Ensalada de lombarda, manzana y granada
Una ensalada de invierno crujiente, antioxidante y llena de vitaminas
Cuando pensamos en ensaladas, casi siempre nos vienen a la cabeza los meses de calor. Pero lo cierto es que el invierno también pide platos frescos, ligeros y llenos de color, que ayuden a equilibrar guisos, asados y comidas más contundentes. Y esta ensalada de lombarda, manzana y granada es justo eso.
Además de apetecible a la vista, es una receta con mucho valor nutricional para sacar partido a tres productazos de temporada. La lombarda es una verdura de invierno rica en fibra, vitamina C y antioxidantes, ideal para cuidar el sistema inmunitario. La manzana aporta frescor, efecto saciante y vitaminas, mientras que la granada suma polifenoles y antioxidantes naturales, perfectos para esta época del año. Todo ello con un aliño sencillo y un toque crujiente de frutos secos que redondean el plato.

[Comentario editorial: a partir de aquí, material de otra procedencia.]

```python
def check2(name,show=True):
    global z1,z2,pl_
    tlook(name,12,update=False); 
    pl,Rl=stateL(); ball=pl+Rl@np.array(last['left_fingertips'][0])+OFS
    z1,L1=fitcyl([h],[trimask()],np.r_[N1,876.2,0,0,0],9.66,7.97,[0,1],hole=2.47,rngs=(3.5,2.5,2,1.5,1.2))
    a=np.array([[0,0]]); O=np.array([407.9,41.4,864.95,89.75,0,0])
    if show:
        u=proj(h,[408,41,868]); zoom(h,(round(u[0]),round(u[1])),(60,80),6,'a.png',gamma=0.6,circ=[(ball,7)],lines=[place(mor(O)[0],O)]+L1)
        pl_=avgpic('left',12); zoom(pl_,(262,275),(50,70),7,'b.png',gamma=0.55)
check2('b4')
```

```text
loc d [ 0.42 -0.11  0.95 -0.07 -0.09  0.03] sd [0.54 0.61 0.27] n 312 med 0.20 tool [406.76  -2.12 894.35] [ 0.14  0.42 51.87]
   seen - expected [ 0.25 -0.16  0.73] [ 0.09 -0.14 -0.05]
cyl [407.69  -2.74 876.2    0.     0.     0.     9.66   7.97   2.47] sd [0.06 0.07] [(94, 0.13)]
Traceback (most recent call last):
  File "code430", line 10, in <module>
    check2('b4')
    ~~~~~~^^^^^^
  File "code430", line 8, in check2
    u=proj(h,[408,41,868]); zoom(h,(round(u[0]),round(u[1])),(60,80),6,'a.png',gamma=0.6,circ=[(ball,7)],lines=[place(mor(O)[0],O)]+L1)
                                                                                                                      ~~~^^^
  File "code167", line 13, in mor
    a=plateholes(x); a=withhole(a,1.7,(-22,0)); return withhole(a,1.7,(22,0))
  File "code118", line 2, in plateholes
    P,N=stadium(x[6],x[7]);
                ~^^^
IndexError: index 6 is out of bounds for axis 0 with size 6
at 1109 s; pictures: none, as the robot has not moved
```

Una ensalada fácil, rápida y muy versátil, perfecta como entrante, como acompañamiento o como plato ligero para una cena de invierno. Además, tiene un contraste de colores de lo más cool. ¿Qué más se puede pedir?
Comensales: 4 personas
Tiempo de preparación: 15 minutos
Dificultad: de lo más fácil
Menaje utilizado: sartén antiadherente de la gama City, cuchillo y tabla de corte
Necesitas:
- 400 g de lombarda
- 200 g de manzana
- 120 g de granada
- 40 ml de aceite de oliva virgen extra
- 20 ml de vinagre de manzana
- Una pizca de sal
- 4 cucharadas de nueces pecanas picadas
¿Cómo se hace?
Lava bien la lombarda y córtala en tiras finas. En una buena sartén, añade un chorrito de aceite de oliva y saltea la lombarda a fuego medio durante unos minutos. El objetivo es que quede ligeramente tierna manteniendo su color intenso y su textura crujiente.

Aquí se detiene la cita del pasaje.